To investigate the effect of RORα on tumor growth in vivo, the control and RORα1-expressing T4-2 cells were subcutaneously injected into the flanks of female athymic nude mice. We found that tumor growth was delayed in the RORα1 group compared to the control group (Figure 2g), and that the tumors formed by RORα1-expressing cells were significantly smaller than the tumors formed by control cells (Figure 2h). Ki67 staining showed that the tumor cells in RORα1-expressing tumors were less proliferative than the cells in the control group (Figure 2i), which may cause the decrease of tumor volume in RORα-expressing tumors.

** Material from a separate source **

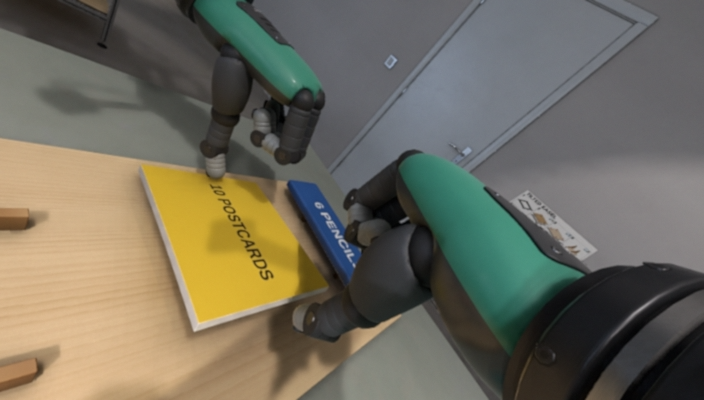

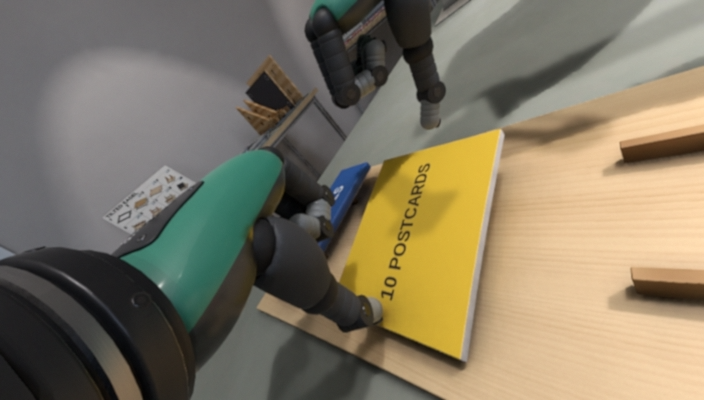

Restoring RORα expression in another breast cancer cell line, MDA-MB 231, also suppressed the aggressive phenotypes in 3D culture. For instance, the invasive branching structures and colony size were significantly reduced in RORα-expressing cells (Figure 3a, b); cell proliferation and invasion were also significantly inhibited by RORα (Figure 3c, d). By tracking single cell movement using live cell imaging, we also found that expression of RORα significantly inhibited cell migration in MDA-MB 231 cells (Figure 3e, f). Thus, reduction of invasive branching structures in RORα-expressing cells is most likely due to inhibition of cell migration and invasion. In addition, we have transplanted the control and RORα1-expressing MDA-MB 231 cells into the mammary gland fat pads of female SCID mice. We found that RORα1-expressing MDA-MB 231 cells formed much smaller tumor than control cells (Figure 3g, h).

Fig 3.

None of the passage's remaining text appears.